On one hand, Wei, who came back to Beijing from Hebei on Feb. 3 after an extended Chinese New Year holiday, has not found it particularly troubling to be stuck in her residential compound—the 3D designer says her perfect weekend involves watching TV all day and ordering in food.

Residents at her building, which is on partial lockdown, need a temporary entrance pass to get in or out. Delivery drivers are barred from entering, meaning they need to pick up orders at the gate. Most restaurants nearby are closed. “Of course, eating out these days requires courage anyway,” said the 25-year-old creative worker. “I went out every three days for grocery shopping and cooked my own meals.”

However, the experience, which has been called the world’s largest work-from-home experiment, has created unprecedented inefficiency and strain in workplace communication.

Wei works at a gaming startup. Before the outbreak, she would have an early meeting in the morning, discuss ongoing projects with colleagues throughout the day, and report progress to her manager before leaving the office.

Now, with all communications moved online, she found herself exhausted at the end of the day due to endless work-related messages, video conferences, and internet connection issues. Her two cats also took turns sitting on her keyboards, refusing to leave her work desk.

While Wei enjoys the flexibility and saving up to 90 minutes per day on commuting, she said the results of this unexpected country-wide experiment are not entirely promising.

“In our line of work, we do a lot of face-to-face brainstorming group meetings,” she said. “Sometimes you just can’t explain an idea via online communication as clear as you do in person.”

Lan Xi, a marketing director at a hardware company in Shenzhen, shares Wei’s concern about declining team communication quality.

“People these days are unwilling to have face-to-face meetings and, instead, most opt for sending online messages, which is very inefficient,” he added.

During the past two weeks, one big problem Lan has observed is the discomfort many colleagues have had switching their communication methods.

“They are used to coming into my office and having discussions in person, and when it comes to messaging and calling, they become over-cautious,” he said, adding that he noticed some colleagues being less straightforward in communicating their demands.

Organizing team meetings also turned into a hassle when nearly half the staff are staying at home scattering in different locations and even cities. “You don’t know if you are disrupting their work,” he said.

Punctuality problems and bad internet connections are also making it difficult to hold online team meetings.

But Lan and his colleagues have more pressing issues to deal with—the company’s sales team finds it almost impossible to meet up with potential clients. Meanwhile, its supply chain has been gravely affected by the epidemic outbreak.

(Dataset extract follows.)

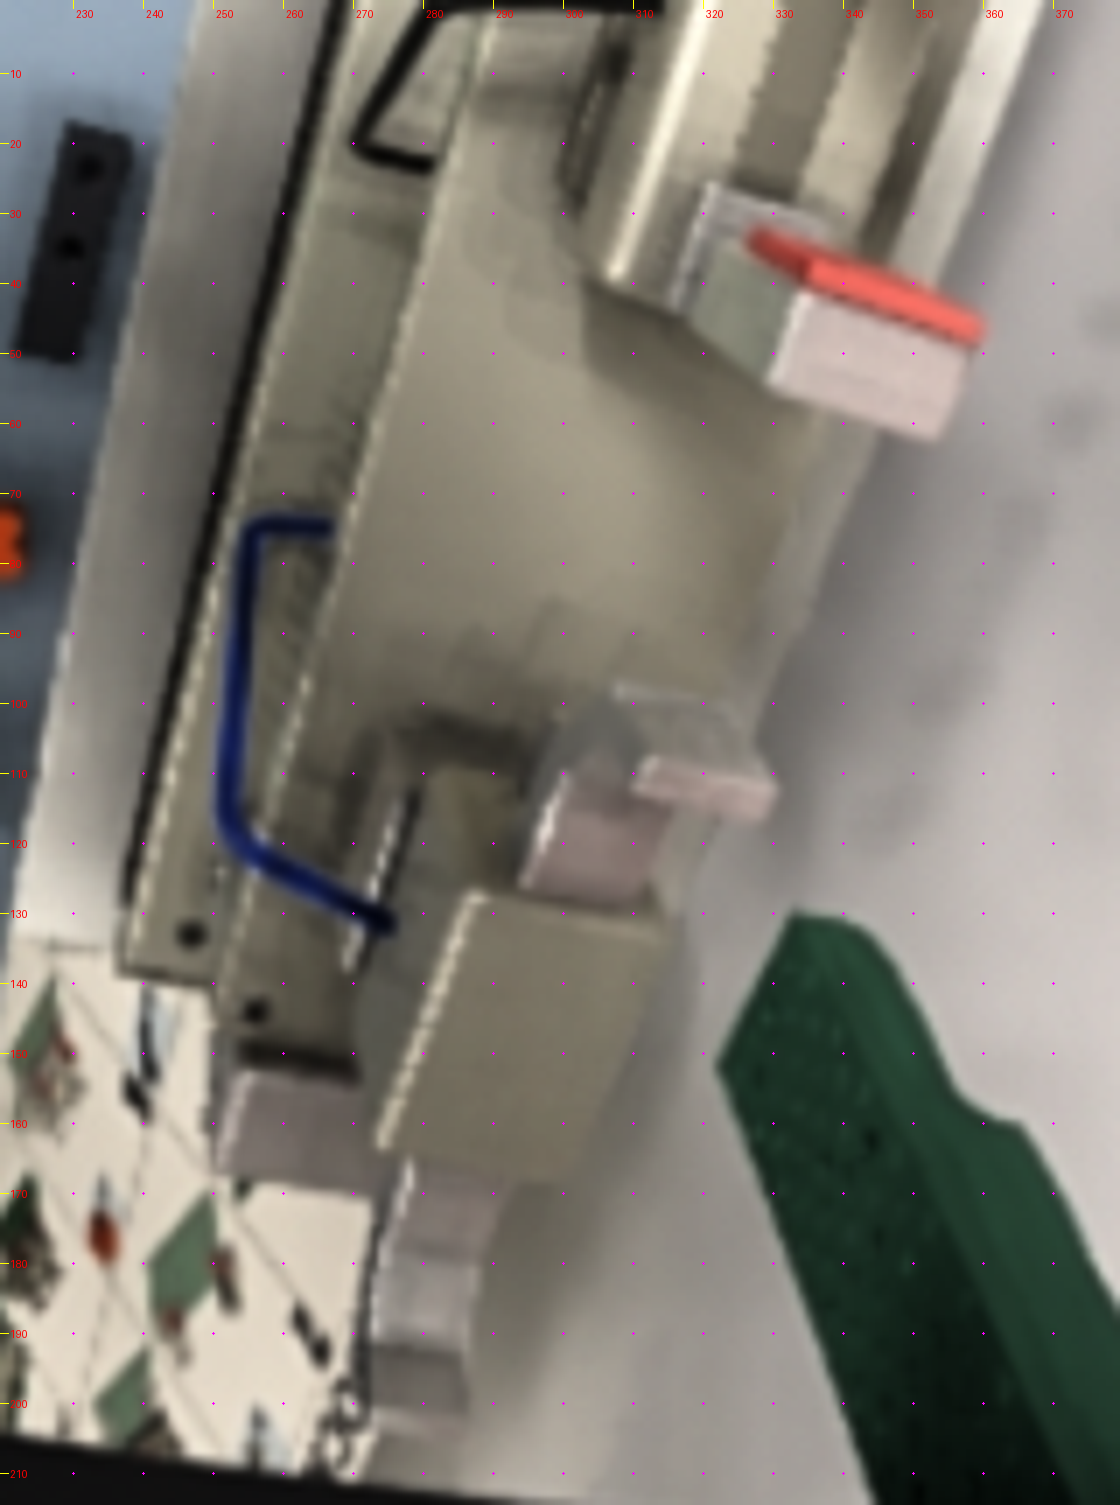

“The pressure of running the daily operation is huge for the whole company,” he said.

While the past two week of remote working have been bearable for young people like Wei and Lan, things have been more unpredictable for older employees.

Su, a middle school teacher from Jinan, found himself a trending topic on Sina’s microblogging platform Weibo last Tuesday after a short video of him circulating online collected millions of views.

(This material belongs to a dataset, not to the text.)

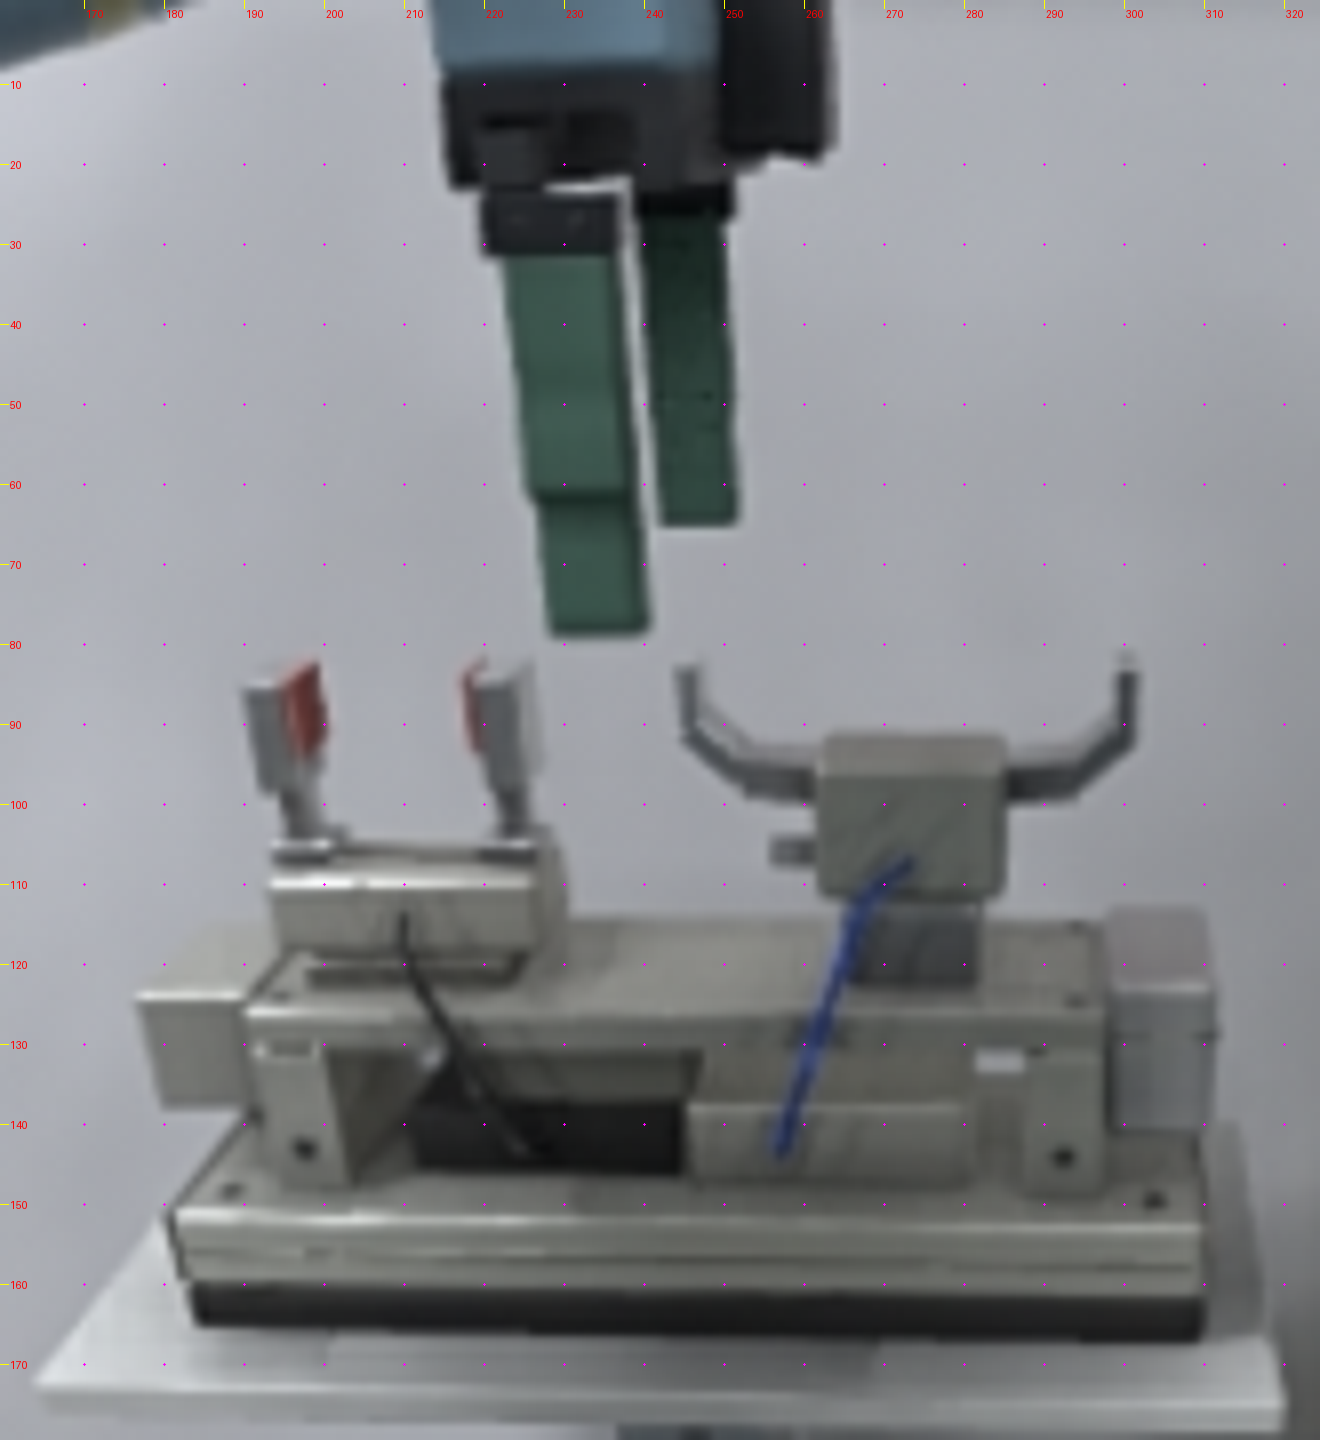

In the video, Su delivers a semester-opening remark to his class via a livestream from home. Unknowingly, he was using a streaming app with a beautifying function on full—his skin was spotless, forehead wrinkleless and cheeks pinkish. When his wife interrupted him during the livestream, he impatiently fired back.

“I’m doing livestreaming now. If you talk, the whole class will hear,” he said.

Not only did the whole class hear—one student recorded the session and put it online.

“It was the first time I used livestreaming, and I didn’t know how to use the app,” he told KrASIA.

Su said he hosted the livestream because he had not seen his students since the beginning of their winter holiday, and wanted to say a few words to cheer them up during the outbreak.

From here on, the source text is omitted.